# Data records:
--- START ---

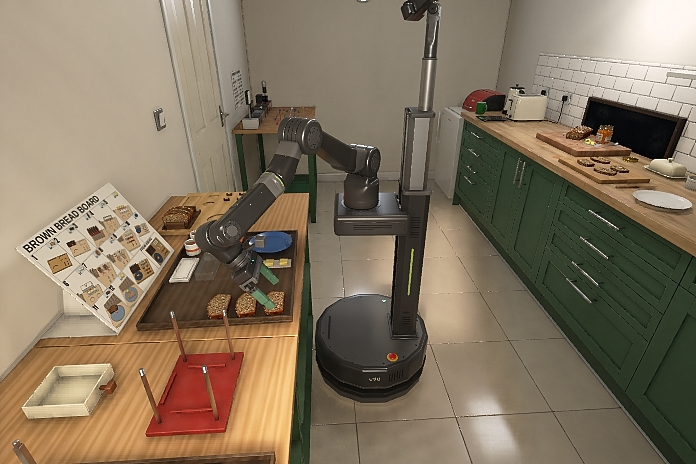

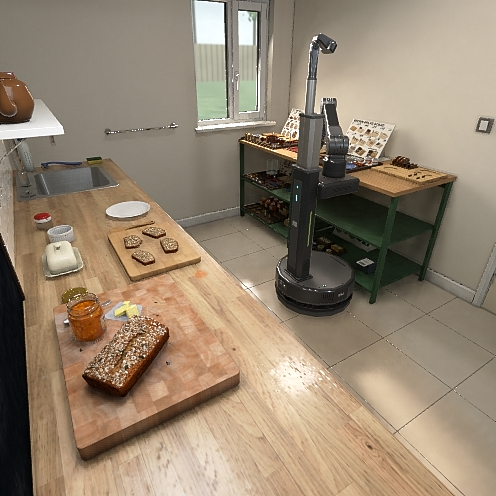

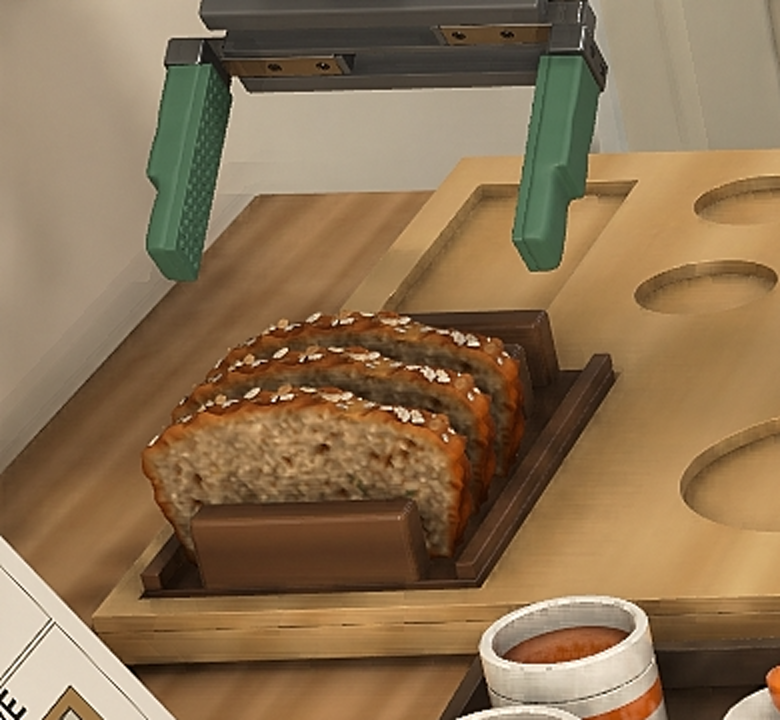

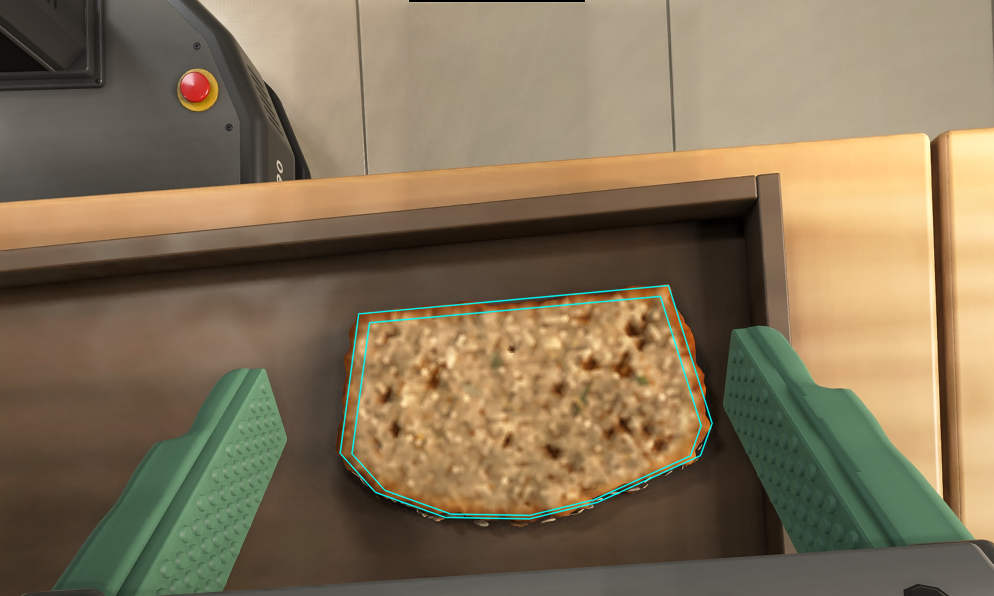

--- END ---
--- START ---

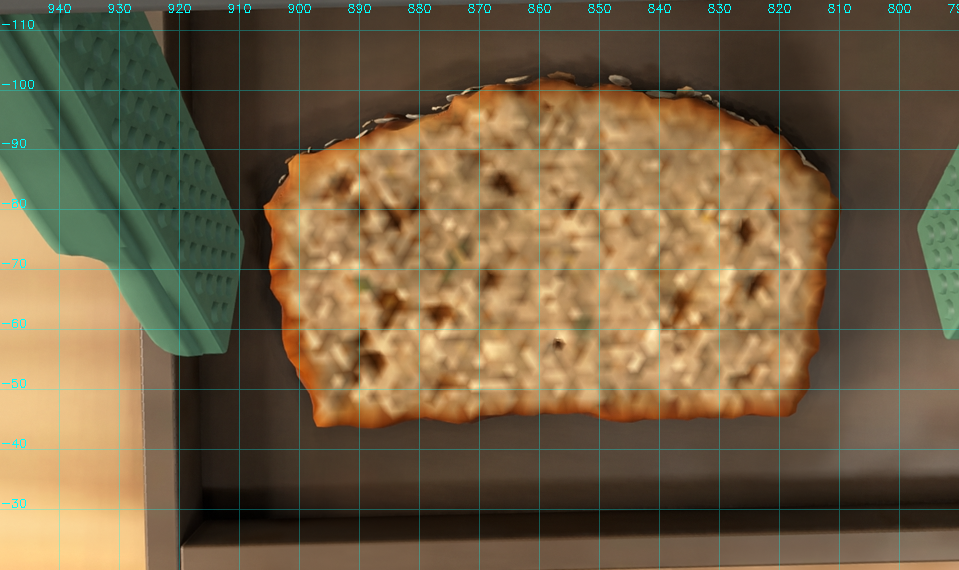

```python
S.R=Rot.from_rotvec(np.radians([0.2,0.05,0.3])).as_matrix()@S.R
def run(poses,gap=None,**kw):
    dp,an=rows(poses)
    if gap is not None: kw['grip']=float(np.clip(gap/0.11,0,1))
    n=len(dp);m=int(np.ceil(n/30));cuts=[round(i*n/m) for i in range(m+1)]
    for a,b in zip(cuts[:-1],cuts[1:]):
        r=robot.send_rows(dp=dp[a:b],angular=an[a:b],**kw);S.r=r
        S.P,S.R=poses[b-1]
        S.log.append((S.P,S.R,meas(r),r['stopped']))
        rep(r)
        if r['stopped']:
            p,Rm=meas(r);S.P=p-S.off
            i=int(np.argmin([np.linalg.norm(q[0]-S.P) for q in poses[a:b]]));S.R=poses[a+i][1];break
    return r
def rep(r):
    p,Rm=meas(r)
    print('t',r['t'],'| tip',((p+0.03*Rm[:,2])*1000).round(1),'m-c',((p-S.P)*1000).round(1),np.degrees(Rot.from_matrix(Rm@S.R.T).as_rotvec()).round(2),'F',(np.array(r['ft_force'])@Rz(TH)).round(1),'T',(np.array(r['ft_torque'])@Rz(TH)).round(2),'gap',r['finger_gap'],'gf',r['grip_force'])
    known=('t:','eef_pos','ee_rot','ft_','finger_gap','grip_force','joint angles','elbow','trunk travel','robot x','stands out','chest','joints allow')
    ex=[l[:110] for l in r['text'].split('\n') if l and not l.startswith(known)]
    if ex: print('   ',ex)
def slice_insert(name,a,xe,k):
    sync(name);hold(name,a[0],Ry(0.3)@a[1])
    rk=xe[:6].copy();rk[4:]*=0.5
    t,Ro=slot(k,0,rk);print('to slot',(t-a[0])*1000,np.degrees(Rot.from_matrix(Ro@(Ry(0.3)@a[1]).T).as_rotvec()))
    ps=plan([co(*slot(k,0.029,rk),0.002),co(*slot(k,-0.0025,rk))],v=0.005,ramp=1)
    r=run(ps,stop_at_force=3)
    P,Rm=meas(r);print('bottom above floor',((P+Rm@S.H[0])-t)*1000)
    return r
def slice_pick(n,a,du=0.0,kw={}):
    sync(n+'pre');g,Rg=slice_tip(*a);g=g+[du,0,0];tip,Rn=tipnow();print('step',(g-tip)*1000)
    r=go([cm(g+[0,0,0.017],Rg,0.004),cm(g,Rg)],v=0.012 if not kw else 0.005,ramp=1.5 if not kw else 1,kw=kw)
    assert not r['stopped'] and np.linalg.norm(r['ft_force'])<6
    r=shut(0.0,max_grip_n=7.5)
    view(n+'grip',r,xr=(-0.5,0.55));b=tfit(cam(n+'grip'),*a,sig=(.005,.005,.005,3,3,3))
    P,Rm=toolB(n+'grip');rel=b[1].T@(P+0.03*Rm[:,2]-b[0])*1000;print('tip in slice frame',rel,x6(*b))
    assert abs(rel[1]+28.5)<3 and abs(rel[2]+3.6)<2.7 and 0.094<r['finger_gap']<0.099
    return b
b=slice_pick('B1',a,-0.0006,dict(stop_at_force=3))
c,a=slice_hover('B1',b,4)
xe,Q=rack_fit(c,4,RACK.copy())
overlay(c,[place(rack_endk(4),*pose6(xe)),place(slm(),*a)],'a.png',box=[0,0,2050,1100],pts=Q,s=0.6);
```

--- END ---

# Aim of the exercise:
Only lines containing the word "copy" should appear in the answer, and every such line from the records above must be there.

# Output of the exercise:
    rk=xe[:6].copy();rk[4:]*=0.5
xe,Q=rack_fit(c,4,RACK.copy())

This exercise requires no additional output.